A coil spring 114 is anchored at one end to the opening 104 in the attachment arm 102 and at its opposite end to a bolt 116 passing through a threaded opening in the bottom of the main body 32 of the boot plate. As will be appreciated by reference to FIGS. 6 and 11, the spring 114 cooperates with the elevator plate 82 in establishing an overcenter system to yieldingly retain the elevator plate in either its stowed (FIG. 6) or deployed (FIG. 11) positions since the location at which the spring is connected to the elevator plate is beneath the pivot pins 90 when the elevator plate is in its stowed position and is above the pivot pins 90 when the elevator plate is in its deployed position. It should also be pointed out that the anchor bolt 116 can be advanced any desired distance through the bottom of the main body portion of the boot plate to engage the elevator plate in its stowed position thereby providing a system for regulating the angular relationship of the elevator plate to the main body when the elevator plate is in its stowed position. In this manner, the elevator plate can be made to lie parallel with the upper surface of the ski on which the binding is mounted even though the main body 32 of the boot plate 26 itself may not be parallel. This adjustment is provided since some skiers like the heel of their boot to be elevated a slight amount for alpine skiing while others may not like the same amount of elevation.

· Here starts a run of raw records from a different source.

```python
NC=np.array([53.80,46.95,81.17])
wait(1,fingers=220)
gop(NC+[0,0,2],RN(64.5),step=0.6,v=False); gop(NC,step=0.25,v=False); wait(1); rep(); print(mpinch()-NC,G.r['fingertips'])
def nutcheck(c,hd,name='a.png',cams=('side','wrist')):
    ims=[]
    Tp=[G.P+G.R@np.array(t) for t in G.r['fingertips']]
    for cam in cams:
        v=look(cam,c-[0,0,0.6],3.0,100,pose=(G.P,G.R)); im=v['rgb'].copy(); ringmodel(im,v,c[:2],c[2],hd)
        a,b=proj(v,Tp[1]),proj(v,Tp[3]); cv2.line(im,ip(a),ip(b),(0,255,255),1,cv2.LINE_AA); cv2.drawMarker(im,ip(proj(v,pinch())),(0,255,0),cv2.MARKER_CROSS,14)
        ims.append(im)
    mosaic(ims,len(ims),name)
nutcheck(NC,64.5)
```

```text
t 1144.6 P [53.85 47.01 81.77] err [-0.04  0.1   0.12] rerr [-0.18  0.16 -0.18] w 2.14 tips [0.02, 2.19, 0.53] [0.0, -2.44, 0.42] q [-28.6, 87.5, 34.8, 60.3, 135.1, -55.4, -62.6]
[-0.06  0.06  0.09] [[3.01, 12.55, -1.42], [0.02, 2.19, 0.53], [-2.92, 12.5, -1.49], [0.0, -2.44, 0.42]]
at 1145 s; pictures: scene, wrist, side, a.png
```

Looking now at the heel piece 30 portion of the binding 20 of the present invention, it can be seen in FIGS. 3, 4 and 5 to comprise laminated component parts some of which are moveable relative to the others to enable the heel piece to selectively secure the trailing end of the boot plate 26 to the ski or alternatively to allow the trailing end to pivot freely about the connection of the boot plate to the toe piece 28. The heel piece 30 includes a relatively large rectangularly shaped base plate 118 adapted to overlie and be attached to the top surface of the ski 22, a generally square shaped block member 120 overlying the base plate 118 at approximately its longitudinal center, a slide lock plate 122 which is slidably disposed between the base plate 118 and the block member 120, a top plate 124 secured to the top of the block member 120 and a swing plate 126 pivotally connected to the top plate 124. The entire assembly is secured to the ski by four screws 128 which pass downwardly through the top plate 124, the block 120 and the base plate 118 and these screws defining a passage therebetween in which the slide lock plate 122 is allowed to slide longitudinally of the ski.

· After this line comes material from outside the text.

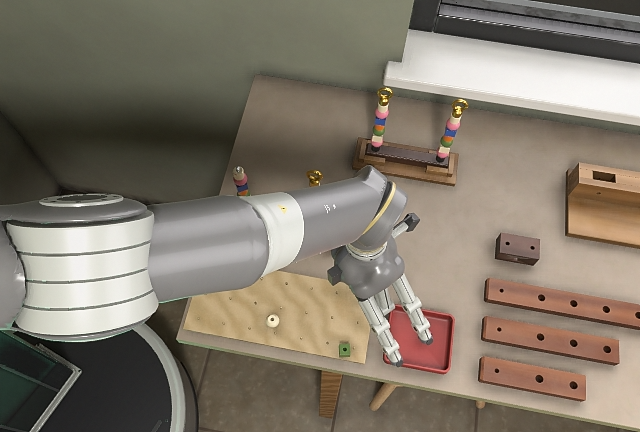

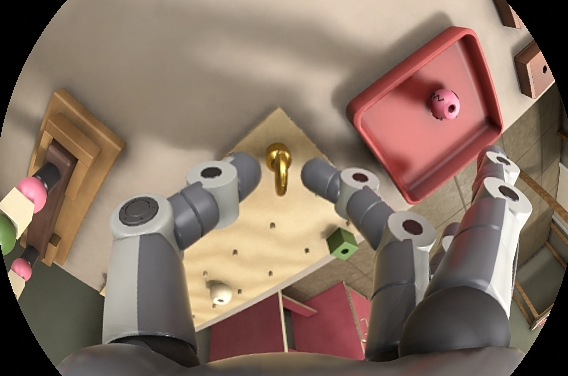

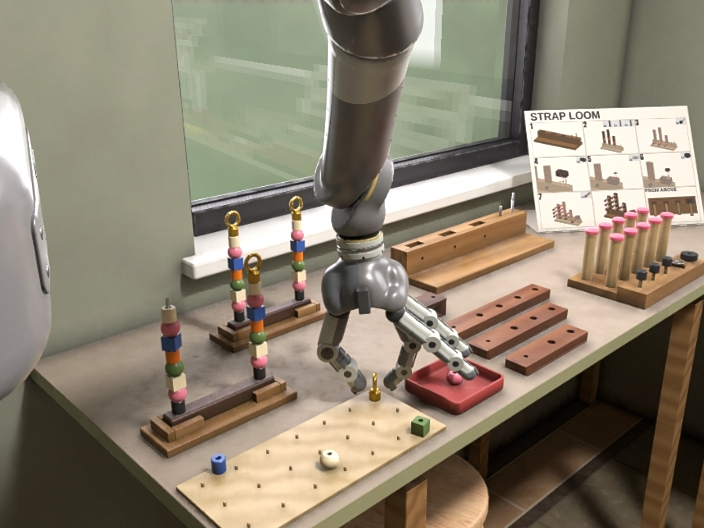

The slide lock plate 122 consists of an elongated generally rectangular shaped piece of plate metal having its forward end 122a bent upwardly and forwardly to define a space between the forward end of the slide lock plate 122 and the base plate of the heel piece. The trailing end of the slide lock plate is likewise bent upwardly and then rearwardly to define a rearwardly directed horizontal tab 122b which extends in spaced parallel relationship to the base plate with the tab 122b having a large circular opening 122c therethrough for a purpose to be described later. It shoud be appreciated that the base plate 118 of the heel piece 30 extends forwardly along the ski a sufficient distance to underlie the trailing end of the boot plate 26. With the elevator plate 82 of the boot plate in its stored position, as illustrated in FIG. 1, it will be appreciated that the tab 94 on the elevator plate extends rearwardly toward the heel piece and the forward end 122a of the slide lock plate is adapted to be moved forwardly into an overlying relationship with the tab 94 to confine the tab between the slide lock plate and the base plate thereby preventing the trailing end of the boot plate from being lifted or pivoted vertically upwardly away from the ski. In other words, the slide lock plate 122 in this locked position secures the trailing end of the boot plate so that the binding is postured for alpine skiing. As will be readily apparent, however, by sliding the slide lock plate 122 rearwardly, the forward end 122a of the slide lock plate is slid behind the tab 94 on the elevator plate of the boot plate so that the trailing end of the boot plate is free to be moved vertically upwardly and pivoted about the toe piece 30.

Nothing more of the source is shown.